By Corinne H. Smith
As long as I can remember, my father has used white square
cotton handkerchiefs. He always has one tucked
into the right rear pocket of his pants.
He takes it out regularly throughout the day to blow his nose – or
rather, to give a good honk into it. I
think he hits a low D or E, every time.
When I was growing up, and I “helped” my mother do the
laundry, I first handled my father’s handkerchiefs myself. Each one is a simple 16-inch square that we
ironed and folded into a tidy four-inch pile.
That’s how it would go into his pocket each morning.
The trouble is that once he uses one, it’s not the same. He unfolds it, blows, and then balls up the
material and jams it back into his pocket.
Since this happens multiple times during the day, it’s inevitable that
the whole handkerchief doesn’t make it back into the tight slot. Part of it is usually hanging out of his
pocket. Like the ear of a bunny. Or a goat.

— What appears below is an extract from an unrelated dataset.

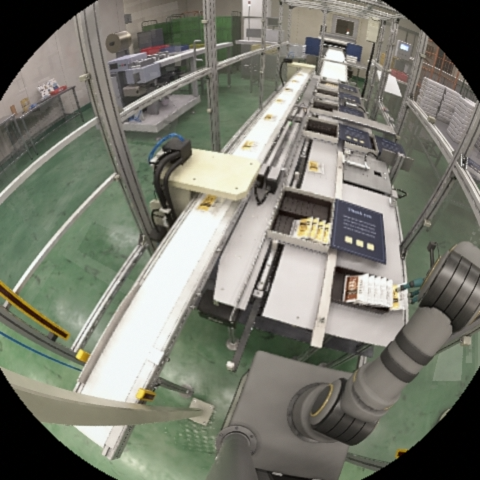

Of course, we enabled this practice when we always put a
fresh pack of white handkerchiefs under the Christmas tree for him each
December. And now that I think of it, why
on earth did we waste time and steam and effort to iron these things, back in
the day? I guess it was just because it
was the ‘60s and ‘70s, and that’s what was expected of us womenfolk. To present a perfectly flat and straight
handkerchief to be placed in a man’s pocket, ready for the first blow. Yikes.
Mom used to get angry and somewhat embarrassed whenever
Daddy would get up to play a piccolo solo at a band concert. There he would be, standing at the edge of
the stage and facing the audience, with part of his white handkerchief waving
from the back pocket of his black dress pants.

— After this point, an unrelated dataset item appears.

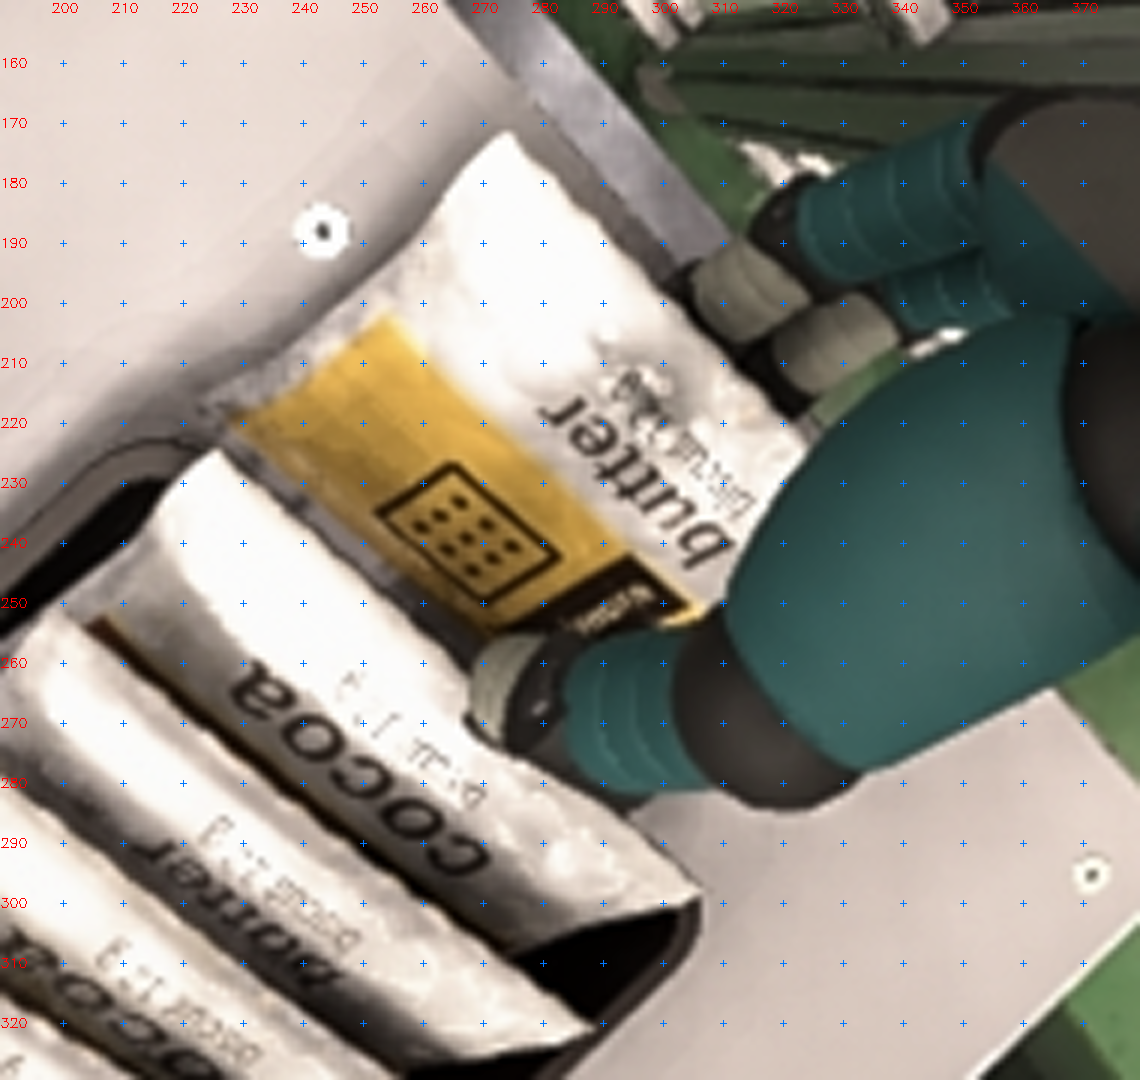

My mother would shake her head and groan. I guess she thought my father’s slightly
disheveled appearance would cast a bad light on her as well. I’m not sure it did. I don’t know how many other people even
looked back there when he walked forward.
When he turned around and returned to the flute section, well yes, it
may have been obvious then. Like a flag
at half mast.
Now that my father and I are living together again, I’ve
gotten used to seeing the white cotton squares in the laundry basket. I wash them and fold them, but I sure don’t
iron them. What would be the point? They’re going to get messy as soon as he uses
them anyway. And I’ve also learned that
he uses more than one during the course of the day, even though he goes through
boxes of Kleenex rather quickly, too. He
has a whole stack of handkerchiefs in one dresser drawer. At last count, there were about two dozen in
there. The tally sometimes diminishes
after the laundry cycle, though. If one
doesn’t come entirely clean from a standard washing, then it goes into the
trash instead of into his room. Maybe
someday soon we’ll actually have to buy more.

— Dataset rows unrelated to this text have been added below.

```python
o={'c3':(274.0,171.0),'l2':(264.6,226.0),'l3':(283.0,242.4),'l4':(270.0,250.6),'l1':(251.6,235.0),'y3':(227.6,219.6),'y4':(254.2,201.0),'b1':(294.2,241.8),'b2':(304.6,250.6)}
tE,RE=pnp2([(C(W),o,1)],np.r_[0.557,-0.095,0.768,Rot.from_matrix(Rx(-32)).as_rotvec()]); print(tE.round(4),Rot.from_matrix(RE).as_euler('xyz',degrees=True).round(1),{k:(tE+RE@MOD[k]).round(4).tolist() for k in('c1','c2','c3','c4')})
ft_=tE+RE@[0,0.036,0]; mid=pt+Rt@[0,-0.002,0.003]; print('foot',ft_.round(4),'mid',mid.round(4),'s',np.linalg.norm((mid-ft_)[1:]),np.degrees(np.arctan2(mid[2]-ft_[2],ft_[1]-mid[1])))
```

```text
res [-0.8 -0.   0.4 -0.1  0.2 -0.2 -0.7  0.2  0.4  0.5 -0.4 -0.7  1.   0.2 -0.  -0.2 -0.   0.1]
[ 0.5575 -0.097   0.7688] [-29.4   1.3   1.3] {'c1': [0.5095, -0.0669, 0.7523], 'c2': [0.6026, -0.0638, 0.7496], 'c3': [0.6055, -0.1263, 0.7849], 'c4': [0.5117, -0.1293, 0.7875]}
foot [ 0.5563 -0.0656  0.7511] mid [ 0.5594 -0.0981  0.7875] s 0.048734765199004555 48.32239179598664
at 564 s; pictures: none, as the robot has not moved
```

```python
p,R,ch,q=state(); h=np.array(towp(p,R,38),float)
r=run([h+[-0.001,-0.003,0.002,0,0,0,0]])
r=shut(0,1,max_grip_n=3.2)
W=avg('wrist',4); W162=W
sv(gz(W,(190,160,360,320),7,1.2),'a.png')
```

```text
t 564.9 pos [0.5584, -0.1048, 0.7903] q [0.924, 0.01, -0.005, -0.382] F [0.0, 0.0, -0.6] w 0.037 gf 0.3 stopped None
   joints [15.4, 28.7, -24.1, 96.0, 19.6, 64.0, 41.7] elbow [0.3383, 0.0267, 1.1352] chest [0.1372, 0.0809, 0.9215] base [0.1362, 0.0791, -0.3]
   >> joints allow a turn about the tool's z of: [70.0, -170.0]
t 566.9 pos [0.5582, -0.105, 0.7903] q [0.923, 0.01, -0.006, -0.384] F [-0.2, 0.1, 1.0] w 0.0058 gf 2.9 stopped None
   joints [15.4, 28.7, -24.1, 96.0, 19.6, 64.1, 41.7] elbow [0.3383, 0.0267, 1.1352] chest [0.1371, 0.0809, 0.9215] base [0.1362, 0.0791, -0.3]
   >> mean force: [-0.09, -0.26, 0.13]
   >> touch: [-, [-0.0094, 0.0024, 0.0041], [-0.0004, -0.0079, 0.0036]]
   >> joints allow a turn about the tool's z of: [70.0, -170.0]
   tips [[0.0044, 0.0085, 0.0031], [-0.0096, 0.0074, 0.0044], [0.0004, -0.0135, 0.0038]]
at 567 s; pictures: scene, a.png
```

I finally asked him why he uses these white cotton squares. “I have always carried a handkerchief in my back
pocket,” he said. He doesn’t remember a
time when he didn’t have one. He doesn’t
remember the day that he first got one. “Doesn’t
a man always have a handkerchief in his back pocket?” he replied, then answered his own question. “I thought they did.” Yes, Daddy. Evidently, they still do.